People already police others, there is no need for a complete psycho society where everyone is a potential snitch. Plus, a few minutes of speeding and shouting helps to calm people. Now imagine that people cannot even use their expensive car for speeding... where will people vent their aggression?
> Genuine question: What is stopping some small percent of drivers from installing cameras and using ML to identify cars driving dangerously (e.g. speeding, running reds, changing multiple lanes at once, etc.), and when their license plate is identifiable, finding and informing their insurance company?
As much as I think I'd love to be able to write traffic tickets during my commutes, I don't think anyone wants to live in a world where everyone is a cop.
I think you'll find too that a lot of people think laws are for other people. My speeding is totally justified.
They might have been in the past and it's not a bad idea for a data aggregator company to enable crowdsourcing to make the data palatable to insurers but AI video is advanced enough to obscure the plates and change the car model slightly.
In Europe, this would most likely be considered a violation of various privacy rules (specifics depend on country, but could include criminal penalties for the person doing this).
I wonder if folks could wear an emitter mask to prevent identification of their face? (like a hockey mask but covered in bright IR LEDs to confuse cameras)
Just tossing a product link into the discussion without any context isn't overly useful - why are you recommending (or are you) and why should I be clicking on that?
That was my first thought upon reading the headline. Did your car witness a crime? Yes, literally hundreds every time it hits the road. Most drivers break the law every single journey. Many do it egregiously.

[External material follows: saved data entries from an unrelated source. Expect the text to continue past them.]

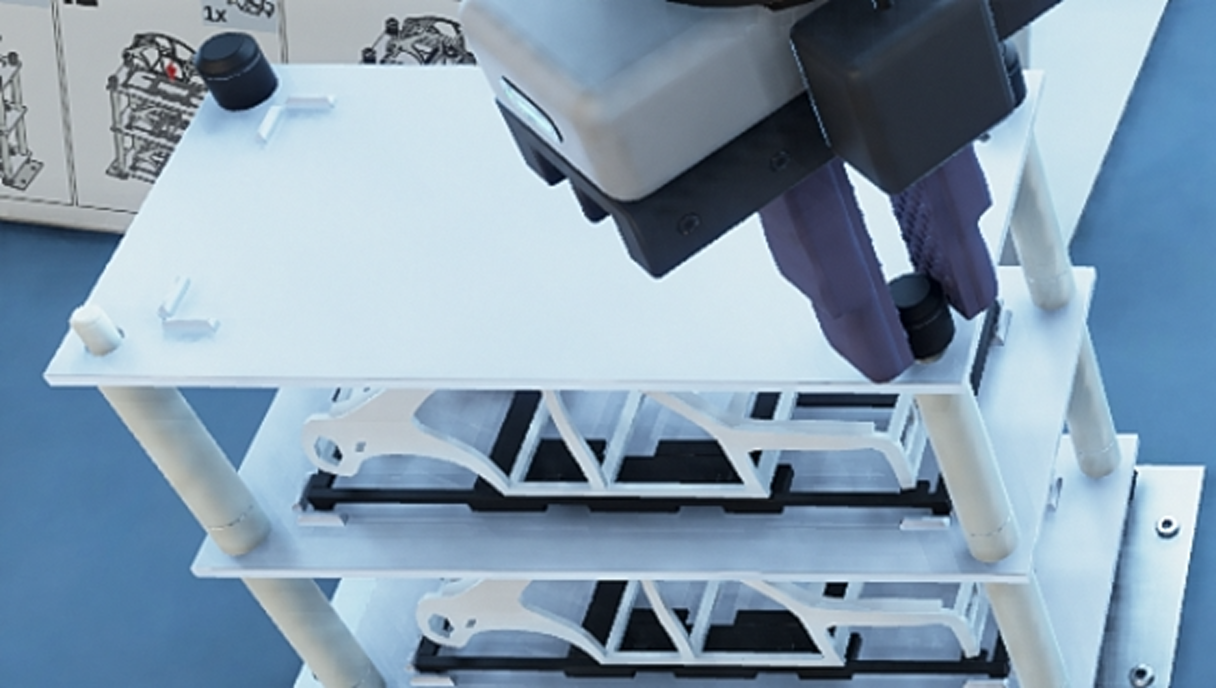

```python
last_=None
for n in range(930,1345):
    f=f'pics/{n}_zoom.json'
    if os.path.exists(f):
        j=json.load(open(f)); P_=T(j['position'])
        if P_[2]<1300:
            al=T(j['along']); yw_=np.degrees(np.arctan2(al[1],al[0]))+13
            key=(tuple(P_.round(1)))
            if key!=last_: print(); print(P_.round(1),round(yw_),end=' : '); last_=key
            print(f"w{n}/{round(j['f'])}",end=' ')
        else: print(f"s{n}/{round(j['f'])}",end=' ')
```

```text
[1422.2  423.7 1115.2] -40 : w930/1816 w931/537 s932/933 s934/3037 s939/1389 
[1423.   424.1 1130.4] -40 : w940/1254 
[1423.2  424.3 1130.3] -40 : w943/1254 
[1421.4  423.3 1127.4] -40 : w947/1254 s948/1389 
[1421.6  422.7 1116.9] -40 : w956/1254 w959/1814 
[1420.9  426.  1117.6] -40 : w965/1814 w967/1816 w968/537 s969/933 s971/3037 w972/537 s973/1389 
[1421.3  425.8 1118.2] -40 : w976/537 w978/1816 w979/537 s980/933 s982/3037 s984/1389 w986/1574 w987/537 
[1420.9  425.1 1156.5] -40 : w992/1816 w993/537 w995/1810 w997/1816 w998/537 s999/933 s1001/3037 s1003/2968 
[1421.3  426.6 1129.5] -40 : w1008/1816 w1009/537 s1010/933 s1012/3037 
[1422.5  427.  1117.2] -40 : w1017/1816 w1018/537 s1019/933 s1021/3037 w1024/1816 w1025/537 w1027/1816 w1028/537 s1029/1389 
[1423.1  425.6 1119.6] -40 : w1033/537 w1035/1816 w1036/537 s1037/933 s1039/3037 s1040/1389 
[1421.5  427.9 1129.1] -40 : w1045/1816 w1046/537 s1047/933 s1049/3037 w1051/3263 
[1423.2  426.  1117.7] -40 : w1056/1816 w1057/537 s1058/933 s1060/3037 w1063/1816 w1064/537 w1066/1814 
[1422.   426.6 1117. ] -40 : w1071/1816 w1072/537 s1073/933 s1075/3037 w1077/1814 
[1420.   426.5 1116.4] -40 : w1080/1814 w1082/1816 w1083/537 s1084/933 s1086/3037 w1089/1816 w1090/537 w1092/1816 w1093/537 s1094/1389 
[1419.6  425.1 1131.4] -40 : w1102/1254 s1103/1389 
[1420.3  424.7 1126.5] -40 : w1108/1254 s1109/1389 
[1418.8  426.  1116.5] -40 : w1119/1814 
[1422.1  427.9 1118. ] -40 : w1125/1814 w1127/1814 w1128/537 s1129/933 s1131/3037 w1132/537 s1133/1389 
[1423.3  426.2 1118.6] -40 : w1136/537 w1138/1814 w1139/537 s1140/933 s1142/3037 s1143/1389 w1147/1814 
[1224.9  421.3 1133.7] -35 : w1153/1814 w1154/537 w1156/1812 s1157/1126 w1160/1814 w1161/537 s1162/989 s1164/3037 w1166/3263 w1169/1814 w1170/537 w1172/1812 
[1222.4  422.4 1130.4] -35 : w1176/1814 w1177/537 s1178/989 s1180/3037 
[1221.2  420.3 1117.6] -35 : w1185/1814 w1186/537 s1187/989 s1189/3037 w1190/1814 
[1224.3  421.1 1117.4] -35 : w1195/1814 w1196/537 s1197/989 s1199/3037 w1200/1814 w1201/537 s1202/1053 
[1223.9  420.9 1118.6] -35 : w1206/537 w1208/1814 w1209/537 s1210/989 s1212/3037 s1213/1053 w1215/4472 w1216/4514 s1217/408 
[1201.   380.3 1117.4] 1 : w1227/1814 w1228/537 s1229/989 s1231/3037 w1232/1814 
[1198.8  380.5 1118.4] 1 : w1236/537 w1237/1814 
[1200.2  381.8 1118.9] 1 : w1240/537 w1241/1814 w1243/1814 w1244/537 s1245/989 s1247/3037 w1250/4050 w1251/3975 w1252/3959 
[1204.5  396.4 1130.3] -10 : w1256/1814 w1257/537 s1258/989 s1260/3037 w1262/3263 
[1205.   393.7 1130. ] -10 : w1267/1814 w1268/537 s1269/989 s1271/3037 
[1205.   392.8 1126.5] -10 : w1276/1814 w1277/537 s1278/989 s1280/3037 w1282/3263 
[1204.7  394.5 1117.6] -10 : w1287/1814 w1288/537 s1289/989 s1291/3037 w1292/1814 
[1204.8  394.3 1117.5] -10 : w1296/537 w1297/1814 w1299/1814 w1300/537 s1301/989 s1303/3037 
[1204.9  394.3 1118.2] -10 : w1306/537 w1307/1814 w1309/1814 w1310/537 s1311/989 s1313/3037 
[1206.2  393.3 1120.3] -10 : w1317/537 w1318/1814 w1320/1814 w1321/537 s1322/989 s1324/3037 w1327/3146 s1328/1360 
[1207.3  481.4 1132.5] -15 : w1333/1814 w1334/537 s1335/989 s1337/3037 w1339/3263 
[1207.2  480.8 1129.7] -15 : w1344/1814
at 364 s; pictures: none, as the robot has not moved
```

you could report anyone you disliked, as long as you could find out what their car looked like, even if they weren't speeding or running reds etc. convincingly editing the traffic light color in a video doesn't even require artificial neural networks. trump voters in progressive communities, for example, or progressive voters in right-wing communities
Back when I used to cross the San Mateo bridge frequently, I'd see the same group of drivers routinely driving dangerously and breaking multiple laws. I had dashcam footage. I once called up CHP and asked if they wanted it. They politely told me where to shove it
The police don't want to enforce the laws that are written. They don't even pull over drivers without license plates.
Problem is there is no punishment to the criminals. Why risk your life/job just to have the criminal released hours later.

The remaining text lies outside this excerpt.